Will laughed tiredly and rested his head against Oakley’s. “Me either. Which means we’re equally matched in this madness.”
Oakley let out a soft laugh and pushed his arm around Will’s back between him and the sofa. “Let’s not cock this all up, then, please,” he said.
The words “I love you” tickled Will’s tongue. He wanted to say them so badly, because he was feeling them with every muscle and fiber of his body.
But he couldn’t. He didn’t want to wreck things. He was well aware of the intensity of the paradox of loving someone so much you were afraid to tell them, but it was a feeling he was stuck with.

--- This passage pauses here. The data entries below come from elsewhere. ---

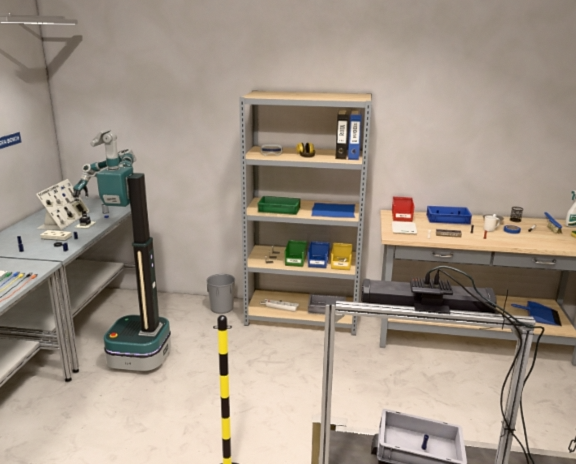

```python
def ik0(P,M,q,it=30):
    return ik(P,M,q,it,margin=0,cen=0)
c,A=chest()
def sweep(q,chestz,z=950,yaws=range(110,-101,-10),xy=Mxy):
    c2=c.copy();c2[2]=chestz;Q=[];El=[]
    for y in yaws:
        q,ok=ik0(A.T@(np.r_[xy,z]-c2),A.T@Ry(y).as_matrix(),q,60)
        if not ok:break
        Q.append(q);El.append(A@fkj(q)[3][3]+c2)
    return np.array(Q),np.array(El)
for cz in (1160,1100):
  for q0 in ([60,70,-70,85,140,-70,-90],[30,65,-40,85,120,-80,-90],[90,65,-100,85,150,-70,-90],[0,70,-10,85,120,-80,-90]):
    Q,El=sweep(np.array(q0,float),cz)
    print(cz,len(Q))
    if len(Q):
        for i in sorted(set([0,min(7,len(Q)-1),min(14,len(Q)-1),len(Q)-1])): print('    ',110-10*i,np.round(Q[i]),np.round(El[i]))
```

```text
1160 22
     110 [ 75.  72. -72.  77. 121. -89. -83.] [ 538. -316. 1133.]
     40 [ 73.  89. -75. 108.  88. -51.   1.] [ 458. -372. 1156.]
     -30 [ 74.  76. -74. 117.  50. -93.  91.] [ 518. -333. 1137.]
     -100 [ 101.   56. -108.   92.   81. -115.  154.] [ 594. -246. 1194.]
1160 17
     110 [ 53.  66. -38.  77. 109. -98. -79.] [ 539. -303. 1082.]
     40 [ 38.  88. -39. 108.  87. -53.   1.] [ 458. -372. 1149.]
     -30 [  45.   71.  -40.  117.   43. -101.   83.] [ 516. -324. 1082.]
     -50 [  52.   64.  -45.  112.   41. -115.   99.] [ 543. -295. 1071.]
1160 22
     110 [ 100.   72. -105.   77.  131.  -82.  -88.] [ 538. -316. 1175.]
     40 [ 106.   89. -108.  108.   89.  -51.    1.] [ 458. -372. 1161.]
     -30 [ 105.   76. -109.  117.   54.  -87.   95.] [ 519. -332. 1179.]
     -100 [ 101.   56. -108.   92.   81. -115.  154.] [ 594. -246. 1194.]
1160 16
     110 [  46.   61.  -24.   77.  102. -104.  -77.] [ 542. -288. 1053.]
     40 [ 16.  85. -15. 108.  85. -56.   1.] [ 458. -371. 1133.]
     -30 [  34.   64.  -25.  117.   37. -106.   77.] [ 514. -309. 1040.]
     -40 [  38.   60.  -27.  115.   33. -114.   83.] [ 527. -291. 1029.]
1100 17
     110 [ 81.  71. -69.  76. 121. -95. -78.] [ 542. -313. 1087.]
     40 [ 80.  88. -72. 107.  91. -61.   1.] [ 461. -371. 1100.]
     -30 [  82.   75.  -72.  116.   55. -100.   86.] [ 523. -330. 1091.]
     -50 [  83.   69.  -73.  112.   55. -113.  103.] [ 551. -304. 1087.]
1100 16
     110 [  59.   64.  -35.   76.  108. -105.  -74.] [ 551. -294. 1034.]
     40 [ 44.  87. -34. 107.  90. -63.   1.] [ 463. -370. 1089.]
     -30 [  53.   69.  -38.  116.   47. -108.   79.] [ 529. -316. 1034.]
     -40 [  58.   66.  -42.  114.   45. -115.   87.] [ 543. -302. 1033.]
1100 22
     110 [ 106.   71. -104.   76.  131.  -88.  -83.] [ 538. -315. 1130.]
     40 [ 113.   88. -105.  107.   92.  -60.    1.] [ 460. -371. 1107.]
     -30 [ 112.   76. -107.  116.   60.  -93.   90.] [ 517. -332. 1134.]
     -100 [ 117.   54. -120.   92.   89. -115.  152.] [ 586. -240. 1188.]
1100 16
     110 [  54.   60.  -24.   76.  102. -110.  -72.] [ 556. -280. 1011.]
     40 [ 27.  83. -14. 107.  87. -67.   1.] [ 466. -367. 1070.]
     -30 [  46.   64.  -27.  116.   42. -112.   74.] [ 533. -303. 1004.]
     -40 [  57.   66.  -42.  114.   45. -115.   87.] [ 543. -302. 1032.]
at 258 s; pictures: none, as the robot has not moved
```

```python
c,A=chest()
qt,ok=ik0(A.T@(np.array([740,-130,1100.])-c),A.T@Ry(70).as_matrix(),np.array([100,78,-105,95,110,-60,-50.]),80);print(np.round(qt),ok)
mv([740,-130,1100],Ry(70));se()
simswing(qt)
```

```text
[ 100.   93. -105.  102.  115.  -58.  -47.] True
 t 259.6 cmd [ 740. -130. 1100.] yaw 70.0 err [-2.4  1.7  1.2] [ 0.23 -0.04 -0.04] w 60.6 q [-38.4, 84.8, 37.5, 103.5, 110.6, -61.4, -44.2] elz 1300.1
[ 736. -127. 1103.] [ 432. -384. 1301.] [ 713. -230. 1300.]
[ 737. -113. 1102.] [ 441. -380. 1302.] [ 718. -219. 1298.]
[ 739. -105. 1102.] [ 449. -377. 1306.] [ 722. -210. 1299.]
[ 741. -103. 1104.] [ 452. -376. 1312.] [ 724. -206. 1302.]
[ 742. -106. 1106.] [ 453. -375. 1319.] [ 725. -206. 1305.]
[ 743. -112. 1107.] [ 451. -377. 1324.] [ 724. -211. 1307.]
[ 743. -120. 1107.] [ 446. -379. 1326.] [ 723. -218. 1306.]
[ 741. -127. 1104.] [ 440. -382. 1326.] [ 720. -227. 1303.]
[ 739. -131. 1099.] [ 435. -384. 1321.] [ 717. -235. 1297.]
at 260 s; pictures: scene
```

Because it wasn’t just about Oakley. It was about Rich and Dr. Armitage. It was about Moira and Henry. It was about Brandon and the rest of his family, Oakley’s family, and everyone who thought they had a right to an opinion about whether he and Oakley should be together. He’d tangled his entire life and career up with his feelings for Oakley, and he was desperately afraid that if one thing went wrong, it would all go wrong.